No one spoke. “How about you, Polly? Did you read all night?” Robert tried unsuccessfully to keep the sneer out of his voice.

“I did,” she said calmly. She held up the book,
Scott’s Last Expedition: The Journals
.

“So?” Robert said.

“There are books about polar exploration in my cabin,” Polly said. “I know it’s part of the game. You should read one.”

Robert had never learned anything worth knowing from a book, but before he could respond, Grace interrupted. “Did you hear the animals?”

“Yeah,” Robert said. “I was going to bring that up next. We need to figure out how to take care of them.”

“I already have,” Grace said.

“You fed them all?” Robert asked, surprised at her efficiency. “What’s on board?”

“Twelve dogs and two ponies.”

“Ponies?” Billy said.

“I don’t understand.” Robert scratched his head.

Polly cleared her throat. Here was her first chance to show how useful the books were going to be. “Captain Scott used ponies, dogs, and a primitive form of motor sledge for his polar expedition. Of course, his faith in ponies and motor sledges was misplaced. Roald Amundsen beat him to the Pole in 1911 using only dogs.”

“Ponies hauling on ice and snow?” Robert asked. The idea sounded strange. “How did they do?”

“They slipped a lot, and the weather was hard on them. They did better when they wore snowshoes,” Polly added.

“Snowshoes for horses?” Billy asked incredulously.

“Any weird-looking snowshoes down there, Grace?” Robert asked.

“Yeah,” Grace said, thinking of the round things hanging next to the ponies’ bridles that had puzzled her. “Now that you mention it. I didn’t know what they were.”

“That’s the Secretary of Entertainment for you, accurate down to the last little detail.” Billy was anxious to do everything he could to remain the Secretary’s favorite contestant.

“Let’s get one thing straight,” Robert broke in. “I hate the suck-ups on the reality shows. The wonderful Secretary of Entertainment this. The wonderful Secretary of Entertainment that.” He tried to imagine a camera in the corner and looked straight at it. “I don’t mean any disrespect, ma’am.
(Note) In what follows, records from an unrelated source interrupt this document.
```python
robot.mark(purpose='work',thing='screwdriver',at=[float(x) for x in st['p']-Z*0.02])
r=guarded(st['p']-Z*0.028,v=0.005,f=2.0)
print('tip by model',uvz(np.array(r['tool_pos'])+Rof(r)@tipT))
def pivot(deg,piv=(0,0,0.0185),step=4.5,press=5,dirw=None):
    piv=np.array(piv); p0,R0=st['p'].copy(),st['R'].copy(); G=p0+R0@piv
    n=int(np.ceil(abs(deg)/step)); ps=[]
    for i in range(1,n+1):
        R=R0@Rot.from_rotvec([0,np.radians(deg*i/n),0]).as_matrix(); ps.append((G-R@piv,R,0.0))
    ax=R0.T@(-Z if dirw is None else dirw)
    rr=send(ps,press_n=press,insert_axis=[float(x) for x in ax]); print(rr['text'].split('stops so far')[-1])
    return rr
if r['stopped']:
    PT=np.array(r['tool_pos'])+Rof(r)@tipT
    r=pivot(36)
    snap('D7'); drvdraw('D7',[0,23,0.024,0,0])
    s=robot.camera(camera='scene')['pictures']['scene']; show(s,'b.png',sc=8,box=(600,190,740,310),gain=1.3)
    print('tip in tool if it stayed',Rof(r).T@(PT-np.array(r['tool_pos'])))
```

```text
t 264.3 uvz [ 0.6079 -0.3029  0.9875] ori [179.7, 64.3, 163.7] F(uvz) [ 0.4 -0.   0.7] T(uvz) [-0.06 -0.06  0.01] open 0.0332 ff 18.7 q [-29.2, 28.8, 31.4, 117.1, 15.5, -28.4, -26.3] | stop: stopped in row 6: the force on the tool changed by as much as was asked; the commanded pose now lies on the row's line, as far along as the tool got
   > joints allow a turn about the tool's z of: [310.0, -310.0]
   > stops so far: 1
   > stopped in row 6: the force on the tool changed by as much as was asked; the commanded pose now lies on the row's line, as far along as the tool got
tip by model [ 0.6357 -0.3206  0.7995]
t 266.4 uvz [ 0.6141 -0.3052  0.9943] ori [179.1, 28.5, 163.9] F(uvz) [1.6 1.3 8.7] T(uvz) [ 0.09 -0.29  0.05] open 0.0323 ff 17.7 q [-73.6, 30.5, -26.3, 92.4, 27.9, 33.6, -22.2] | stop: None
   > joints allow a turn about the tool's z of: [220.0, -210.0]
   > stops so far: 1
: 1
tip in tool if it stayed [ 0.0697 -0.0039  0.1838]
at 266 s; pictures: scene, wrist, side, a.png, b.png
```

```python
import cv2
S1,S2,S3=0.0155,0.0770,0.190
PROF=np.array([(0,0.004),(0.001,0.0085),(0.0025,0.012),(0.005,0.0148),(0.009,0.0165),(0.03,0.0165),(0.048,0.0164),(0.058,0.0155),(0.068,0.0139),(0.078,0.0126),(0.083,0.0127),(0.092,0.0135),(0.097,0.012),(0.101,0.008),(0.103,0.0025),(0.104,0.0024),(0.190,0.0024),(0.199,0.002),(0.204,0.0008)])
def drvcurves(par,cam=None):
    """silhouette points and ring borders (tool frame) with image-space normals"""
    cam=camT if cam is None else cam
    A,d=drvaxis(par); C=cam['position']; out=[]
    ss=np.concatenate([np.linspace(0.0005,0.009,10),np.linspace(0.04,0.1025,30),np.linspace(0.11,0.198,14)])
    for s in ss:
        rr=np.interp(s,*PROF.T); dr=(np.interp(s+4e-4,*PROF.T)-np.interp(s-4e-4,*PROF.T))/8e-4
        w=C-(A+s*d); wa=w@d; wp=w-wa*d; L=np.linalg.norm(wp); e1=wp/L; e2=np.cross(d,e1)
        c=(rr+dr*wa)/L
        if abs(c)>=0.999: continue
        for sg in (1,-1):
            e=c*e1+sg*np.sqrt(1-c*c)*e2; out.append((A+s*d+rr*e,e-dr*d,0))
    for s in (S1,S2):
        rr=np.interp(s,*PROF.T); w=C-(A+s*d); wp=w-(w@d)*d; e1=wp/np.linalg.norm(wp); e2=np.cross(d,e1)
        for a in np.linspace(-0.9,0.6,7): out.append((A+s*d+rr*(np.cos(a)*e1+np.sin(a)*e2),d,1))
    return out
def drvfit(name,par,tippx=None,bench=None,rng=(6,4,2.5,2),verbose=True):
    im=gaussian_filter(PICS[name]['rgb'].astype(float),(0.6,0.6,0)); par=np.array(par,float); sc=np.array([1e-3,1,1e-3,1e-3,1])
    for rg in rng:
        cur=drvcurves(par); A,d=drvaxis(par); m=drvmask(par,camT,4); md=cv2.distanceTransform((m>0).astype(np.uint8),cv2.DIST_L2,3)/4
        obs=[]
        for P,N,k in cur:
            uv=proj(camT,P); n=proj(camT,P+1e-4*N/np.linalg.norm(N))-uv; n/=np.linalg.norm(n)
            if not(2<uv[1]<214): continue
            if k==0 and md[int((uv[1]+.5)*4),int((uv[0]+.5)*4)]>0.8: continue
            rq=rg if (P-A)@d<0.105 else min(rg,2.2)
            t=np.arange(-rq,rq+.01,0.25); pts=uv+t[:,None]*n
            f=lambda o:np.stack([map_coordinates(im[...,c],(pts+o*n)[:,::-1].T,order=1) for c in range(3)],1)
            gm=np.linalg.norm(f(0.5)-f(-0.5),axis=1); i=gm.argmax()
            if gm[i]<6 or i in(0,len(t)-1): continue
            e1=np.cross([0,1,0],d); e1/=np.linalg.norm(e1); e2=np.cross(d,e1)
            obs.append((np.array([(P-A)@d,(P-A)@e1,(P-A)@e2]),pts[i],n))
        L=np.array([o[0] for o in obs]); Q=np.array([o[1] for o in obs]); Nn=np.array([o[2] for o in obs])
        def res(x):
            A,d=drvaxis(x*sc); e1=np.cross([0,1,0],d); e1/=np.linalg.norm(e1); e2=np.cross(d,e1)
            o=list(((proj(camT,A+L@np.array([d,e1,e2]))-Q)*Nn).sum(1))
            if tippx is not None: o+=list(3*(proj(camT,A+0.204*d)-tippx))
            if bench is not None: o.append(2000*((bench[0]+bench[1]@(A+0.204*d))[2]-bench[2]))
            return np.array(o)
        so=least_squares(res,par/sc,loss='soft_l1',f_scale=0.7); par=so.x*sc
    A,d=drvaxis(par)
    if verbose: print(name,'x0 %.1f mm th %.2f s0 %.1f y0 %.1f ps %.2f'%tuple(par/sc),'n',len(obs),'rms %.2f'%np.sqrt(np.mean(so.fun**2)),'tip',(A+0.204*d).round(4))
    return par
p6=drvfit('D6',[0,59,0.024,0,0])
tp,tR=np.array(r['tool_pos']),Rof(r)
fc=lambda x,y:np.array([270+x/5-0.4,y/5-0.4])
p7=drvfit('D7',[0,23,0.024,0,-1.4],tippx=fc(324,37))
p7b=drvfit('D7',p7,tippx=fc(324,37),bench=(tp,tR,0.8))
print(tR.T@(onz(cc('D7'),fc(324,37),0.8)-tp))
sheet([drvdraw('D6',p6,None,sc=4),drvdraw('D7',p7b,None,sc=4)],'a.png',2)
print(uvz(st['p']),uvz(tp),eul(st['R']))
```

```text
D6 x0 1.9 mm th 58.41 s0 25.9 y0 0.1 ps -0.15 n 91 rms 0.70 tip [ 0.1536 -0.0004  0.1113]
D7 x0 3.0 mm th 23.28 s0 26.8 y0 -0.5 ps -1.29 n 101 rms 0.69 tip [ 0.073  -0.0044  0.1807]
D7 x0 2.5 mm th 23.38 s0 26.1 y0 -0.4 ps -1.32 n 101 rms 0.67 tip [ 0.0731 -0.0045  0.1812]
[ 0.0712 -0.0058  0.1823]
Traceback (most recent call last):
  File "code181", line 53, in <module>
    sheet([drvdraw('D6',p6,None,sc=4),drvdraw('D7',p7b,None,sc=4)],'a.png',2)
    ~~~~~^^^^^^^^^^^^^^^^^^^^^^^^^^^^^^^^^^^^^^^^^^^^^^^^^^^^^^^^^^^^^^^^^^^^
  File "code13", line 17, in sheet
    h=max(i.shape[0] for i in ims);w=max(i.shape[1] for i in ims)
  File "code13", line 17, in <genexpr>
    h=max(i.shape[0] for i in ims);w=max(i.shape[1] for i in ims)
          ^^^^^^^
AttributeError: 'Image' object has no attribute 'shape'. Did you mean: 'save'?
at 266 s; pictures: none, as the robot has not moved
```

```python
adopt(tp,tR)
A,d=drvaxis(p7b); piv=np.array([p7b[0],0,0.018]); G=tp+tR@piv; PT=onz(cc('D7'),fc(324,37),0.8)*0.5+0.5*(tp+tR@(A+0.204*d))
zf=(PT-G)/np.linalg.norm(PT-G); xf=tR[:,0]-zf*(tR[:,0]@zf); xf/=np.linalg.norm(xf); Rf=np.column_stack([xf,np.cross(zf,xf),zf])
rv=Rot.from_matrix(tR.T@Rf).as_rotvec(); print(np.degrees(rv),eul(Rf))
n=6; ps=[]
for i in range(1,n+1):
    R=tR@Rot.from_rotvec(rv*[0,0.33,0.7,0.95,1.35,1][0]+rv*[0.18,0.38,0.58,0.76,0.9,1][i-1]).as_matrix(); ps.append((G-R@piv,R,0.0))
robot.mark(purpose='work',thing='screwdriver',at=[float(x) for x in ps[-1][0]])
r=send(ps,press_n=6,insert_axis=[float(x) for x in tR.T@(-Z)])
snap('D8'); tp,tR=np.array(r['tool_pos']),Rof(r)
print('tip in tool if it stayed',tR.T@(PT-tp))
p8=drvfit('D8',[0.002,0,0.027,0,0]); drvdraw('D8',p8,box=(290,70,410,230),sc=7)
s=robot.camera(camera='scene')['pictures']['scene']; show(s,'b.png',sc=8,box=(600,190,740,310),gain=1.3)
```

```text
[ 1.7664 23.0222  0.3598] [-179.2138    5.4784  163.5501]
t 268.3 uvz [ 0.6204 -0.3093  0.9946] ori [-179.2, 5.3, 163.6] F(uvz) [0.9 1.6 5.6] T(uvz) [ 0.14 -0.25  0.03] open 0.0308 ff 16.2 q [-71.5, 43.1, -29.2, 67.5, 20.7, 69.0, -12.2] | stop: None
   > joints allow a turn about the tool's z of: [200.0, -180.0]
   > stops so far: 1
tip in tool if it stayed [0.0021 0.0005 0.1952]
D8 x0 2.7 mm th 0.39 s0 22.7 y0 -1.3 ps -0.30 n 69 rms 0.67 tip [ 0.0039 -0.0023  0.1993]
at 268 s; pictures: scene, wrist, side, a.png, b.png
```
I’m glad for this chance to earn money.” Robert turned and glared at Billy. “But we won’t have any sucking up while I’m team leader, you got that?”

“I didn’t mean …” Billy’s voice trailed off.

“So let’s get back to our plan. Billy and I are going to handle supplies.” Robert looked at Grace. “You, animals?”

Grace nodded.

“Polly,” he said deliberately. “I guess you should be Director of Research.” He smiled at his joke. She was prim and executive-looking, like her title.